Richmond Times-Dispatch: Spanberger asks Northam, Youngkin to investigate I-95 ‘catastrophe’


With a change of power looming in Richmond, Rep. Abigail Spanberger, D-7th, is asking Gov. Ralph Northam and Gov.-elect Glenn Youngkin for a state investigation of a nearly 50-mile backup that left travelers stranded for more than a day on an ice-bound section of Interstate 95 in the heart of the newly created congressional district she is running to represent.

Spanberger urged the current and incoming governors on Wednesday to “conduct a full-scale, multi-agency After Action Report detailing the events, decisions, factors, and challenges leading up to and following the storm, with a full accounting of what went wrong and what went right, and recommendations for process improvement.”

The two-term congresswoman, who is running for re-election this year in a radically different 7th Congressional District, jumped squarely into the public furor over what went wrong to cause the backup that began during an unexpectedly heavy snowstorm on Monday morning and lasted until Tuesday night, with thousands of people stuck in their vehicles in sub-freezing temperatures.

“While we cannot prevent or change the weather, we can take active steps to learn from this week’s worst-case scenario realize and ensure we know what caused, predicated and/or allowed this catastrophe on I-95 to occur — so that we can prevent it from happening again,” she said in a one-page letter to Northam and Youngkin.
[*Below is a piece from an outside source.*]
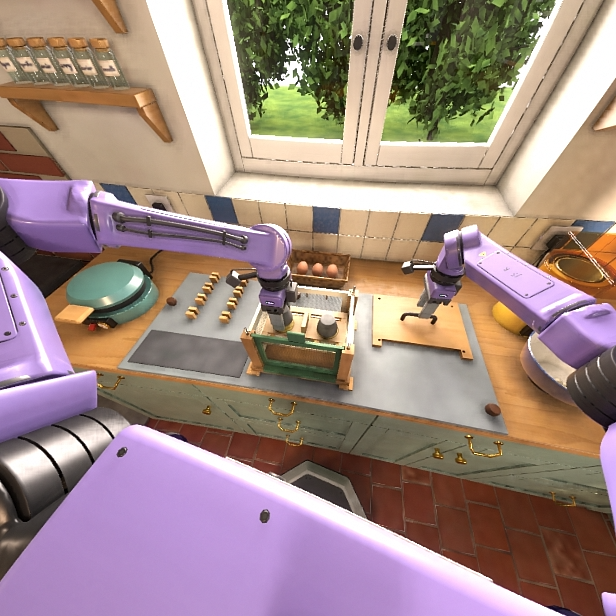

The Department of Transportation already is preparing to begin a rapid review of the entire incident, and Northam’s office promised a thorough investigation of what happened.

“The Virginia emergency response team does exhaustive after-action reviews of these types of incidents to determine what went well and what could have been done differently — the governor has made it clear he expects that will happen in this case,” spokeswoman Alena Yarmosky said Wednesday in response to the letter.
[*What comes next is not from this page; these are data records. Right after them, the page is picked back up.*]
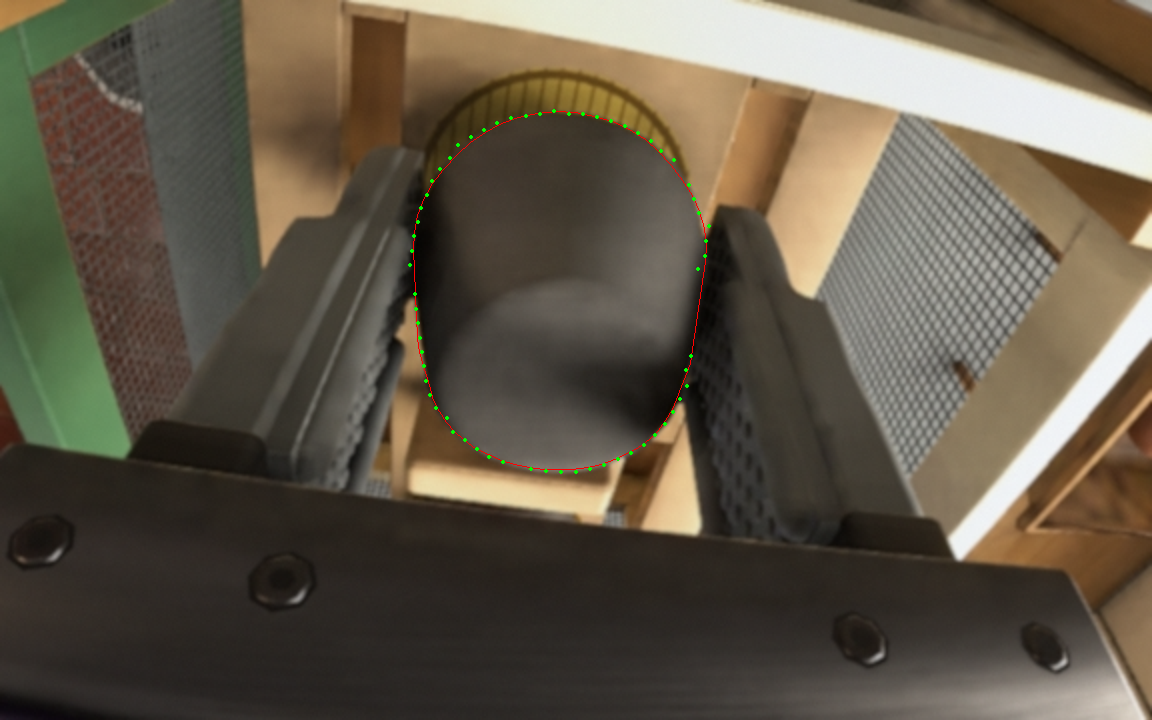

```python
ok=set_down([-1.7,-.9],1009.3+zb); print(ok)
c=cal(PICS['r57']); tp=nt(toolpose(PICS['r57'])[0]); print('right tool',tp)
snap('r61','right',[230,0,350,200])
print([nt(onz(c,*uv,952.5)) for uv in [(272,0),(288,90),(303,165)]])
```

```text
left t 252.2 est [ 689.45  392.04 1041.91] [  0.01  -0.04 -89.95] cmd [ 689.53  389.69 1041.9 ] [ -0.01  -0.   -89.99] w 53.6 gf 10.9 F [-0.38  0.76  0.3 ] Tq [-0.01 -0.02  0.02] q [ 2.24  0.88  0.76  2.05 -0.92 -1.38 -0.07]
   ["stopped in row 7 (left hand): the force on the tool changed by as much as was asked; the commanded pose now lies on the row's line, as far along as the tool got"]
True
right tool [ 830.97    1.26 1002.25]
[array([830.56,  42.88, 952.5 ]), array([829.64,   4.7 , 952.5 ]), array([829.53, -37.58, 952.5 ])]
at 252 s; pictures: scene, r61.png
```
“As the governor has said repeatedly, he recognizes the fear and frustration of these drivers and is deeply grateful to the first responders for ensuring there were zero injuries,” Yarmosky said.

Right now, she said, “Initial reports indicate that this was caused by trucks jackknifing in quickly escalating weather conditions, which caused a chain reaction and made it difficult for emergency vehicles to get through.”

The backup occurred between the Dumfries exit on I-95 in eastern Prince William County and the Ruther Glen exit in Caroline County, with the Fredericksburg area in the middle. All of it lies within the new 7th Congressional District that the Virginia Supreme Court approved last month, moving the boundaries far north of Spanberger’s current home in western Henrico County.

Spanberger announced last week that she intends to run for re-election in the new 7th, rather than challenge Rep. Rob Wittman, R-1st, who now represents western Henrico and western Chesterfield County constituents who currently reside in the 7th.

The new 7th District includes Caroline, Spotsylvania, King George and Stafford counties, the city of Fredericksburg and part of Prince William County. To the west it also includes Greene, Madison, Orange and Culpeper counties.

In her letter, she expressed “my grave concerns over the immense and egregious delays” along the nearly 50-mile stretch of interstate and recounted “harrowing stories from Seventh District constituents stranded in these conditions.”

“Among those trapped included families with infants, Virginians on their way to parents’ funerals, and commuters just trying to get to or home from work,” she wrote. “During this ordeal, they reported receiving no guidance, information, or support for hours; as they attempted to ration gas, stay warm, and calm their scared children.”

With Youngkin to be inaugurated on Jan. 15, Spanberger asked him and Northam to “work together to ensure there is a clear understanding of what events and decisions led to or created the circumstances whereby a major transportation artery along the East Coast of the United States was at a standstill for more than 24 hours.”